Trend Report Predicts Specialty Spending to Quadruple by 2020


A CVS Caremark report predicts further increases in specialty drug spending but suggests strategies for payers to manage costs.

A CVS Caremark report predicts further increases in specialty drug spending but suggests strategies for payers to manage costs.

Specialty drug spend is expected to increase substantially over the next 3 to 7 years, reaching anticipated highs of $192.2 billion in 2016 and $401.7 billion in 2020, a CVS Caremark report predicts.

The Insights 2013 Specialty Trend Management report, released November 20, 2013, noted that the double-digit increases in specialty trends are driving overall pharmacy trends. Specialty per member per year drug trend increased by double digits in 2012—and the report predicts similar double-digit increases in 2013 and 2014.

The report predicts a 13% to 24% per member per year trend increase in 2013, and a 14% to 25% increase in 2014.

Like traditional pharmaceuticals, a combination of price, mix, and utilization drives specialty drug trend; however, the nature of the therapies makes managing trend more complicated.
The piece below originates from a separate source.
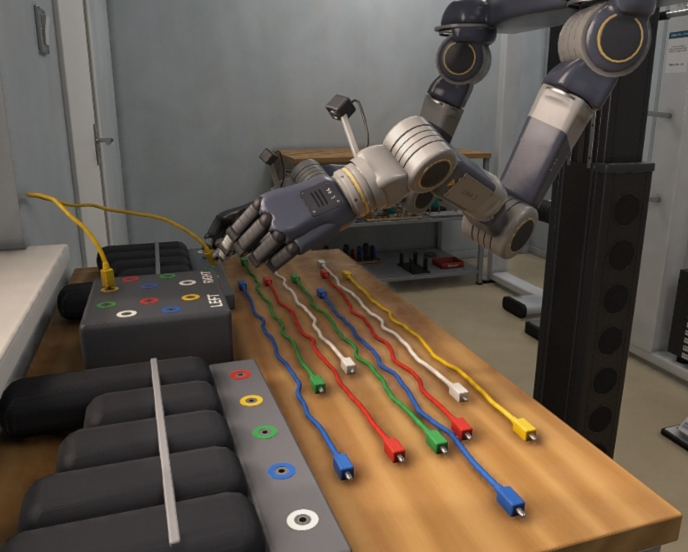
According to the report, price contributes 49% to the overall trend, whereas drug mix and utilization contributed 31% and 20% to the trend, respectively.

Price influencers include network size, site of care, and inflation. Drug mix influencers include presence of generics or biosimilars, new agents, and lack of product competition. Utilization influencers include new drug approvals or new drug indications, changes in treatment guidelines, and demographic or economic changes.

The lack of specialty products that can be substituted for one another, as well as complex medication regimens and diverse dosage forms, contributes to the drug trends’ complexity, the report noted.

The report identified areas for potential insurance plan savings within the trend drivers.

Within the drug price arena, the report recommends finding the drug source with the lowest cost, and, where appropriate, the lowest-cost site of care. In addition, use of an exclusive specialty pharmacy can lower plan cost, as can narrowing infusion networks, the report noted.

Meanwhile, insurance plans can save money in the drug mix area by using formulary exclusions and step therapy programs in areas with multiple specialty drug options.

Utilization management programs serve a dual purpose in ensuring therapies are used safely and effectively, thereby reducing waste.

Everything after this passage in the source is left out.